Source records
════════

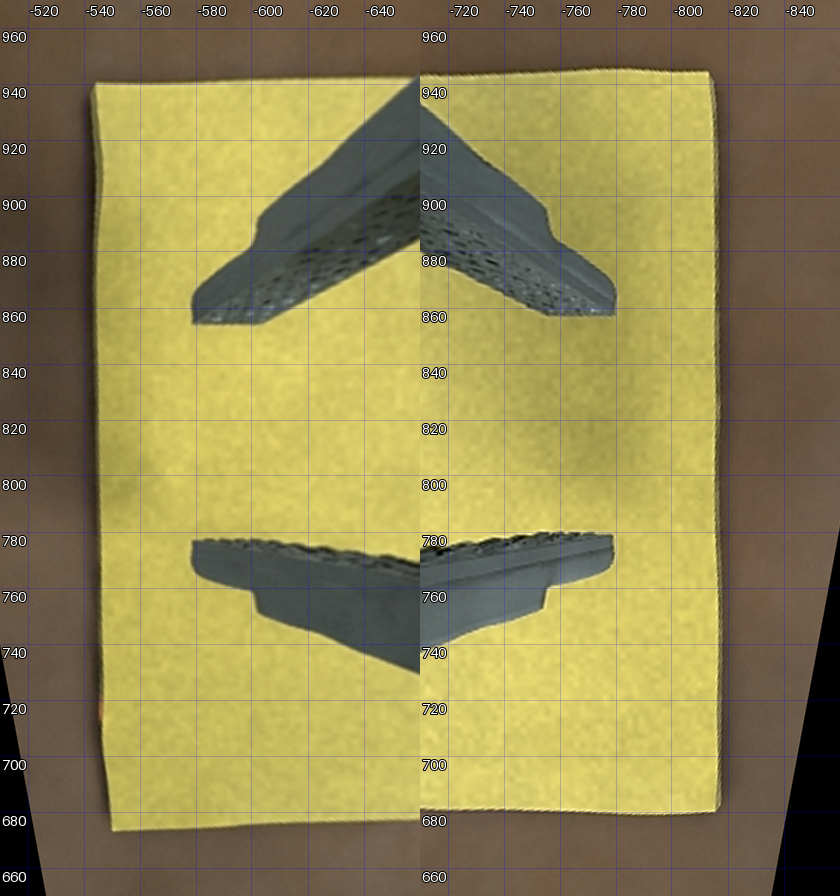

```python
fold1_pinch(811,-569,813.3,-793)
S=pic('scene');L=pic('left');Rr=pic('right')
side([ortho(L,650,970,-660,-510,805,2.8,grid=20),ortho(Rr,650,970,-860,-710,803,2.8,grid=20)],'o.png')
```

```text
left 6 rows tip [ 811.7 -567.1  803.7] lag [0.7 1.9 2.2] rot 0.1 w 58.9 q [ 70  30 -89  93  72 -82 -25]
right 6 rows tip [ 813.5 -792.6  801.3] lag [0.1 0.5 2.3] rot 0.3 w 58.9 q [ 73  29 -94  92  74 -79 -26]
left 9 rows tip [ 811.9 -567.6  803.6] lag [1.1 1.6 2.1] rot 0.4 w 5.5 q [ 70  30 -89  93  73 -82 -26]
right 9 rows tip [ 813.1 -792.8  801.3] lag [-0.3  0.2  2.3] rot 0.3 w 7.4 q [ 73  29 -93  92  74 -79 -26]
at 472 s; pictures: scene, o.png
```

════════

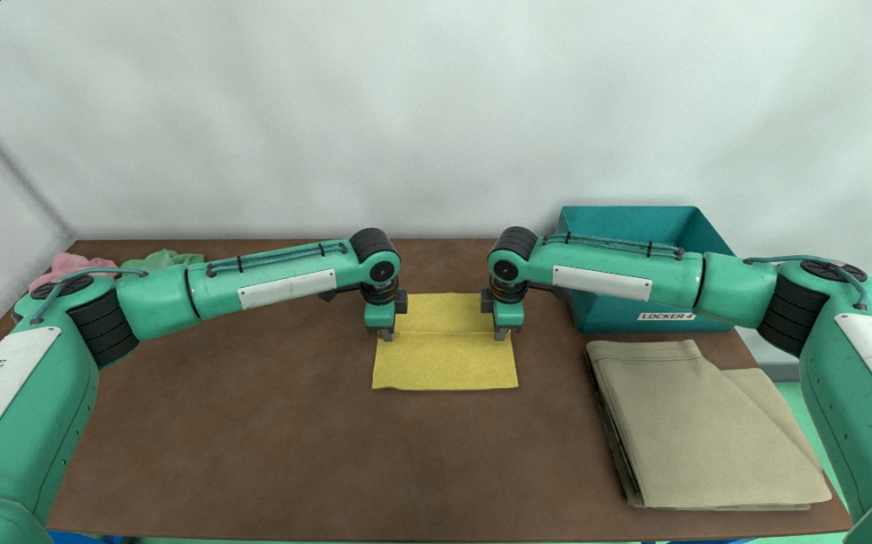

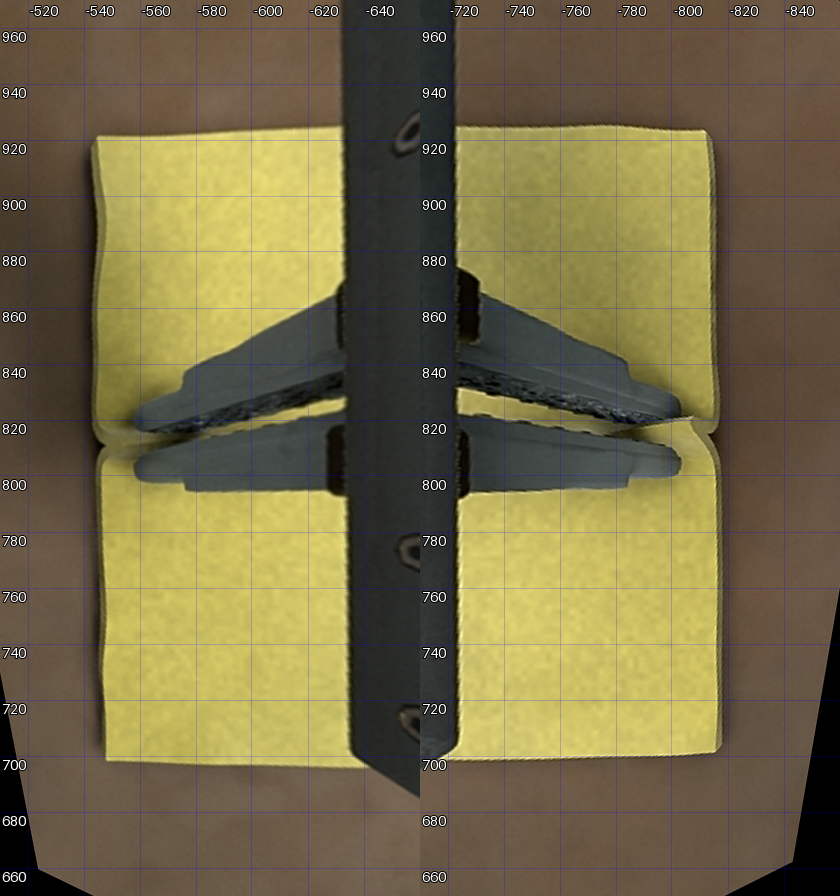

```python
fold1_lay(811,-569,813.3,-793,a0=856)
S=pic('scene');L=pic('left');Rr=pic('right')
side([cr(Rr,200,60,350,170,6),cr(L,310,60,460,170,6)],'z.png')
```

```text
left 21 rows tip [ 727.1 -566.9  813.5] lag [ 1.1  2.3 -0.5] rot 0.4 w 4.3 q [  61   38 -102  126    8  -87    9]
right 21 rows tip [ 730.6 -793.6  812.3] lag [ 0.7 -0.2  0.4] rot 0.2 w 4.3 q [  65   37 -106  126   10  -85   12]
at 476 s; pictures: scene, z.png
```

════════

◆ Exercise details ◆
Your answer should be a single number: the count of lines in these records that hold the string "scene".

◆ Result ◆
4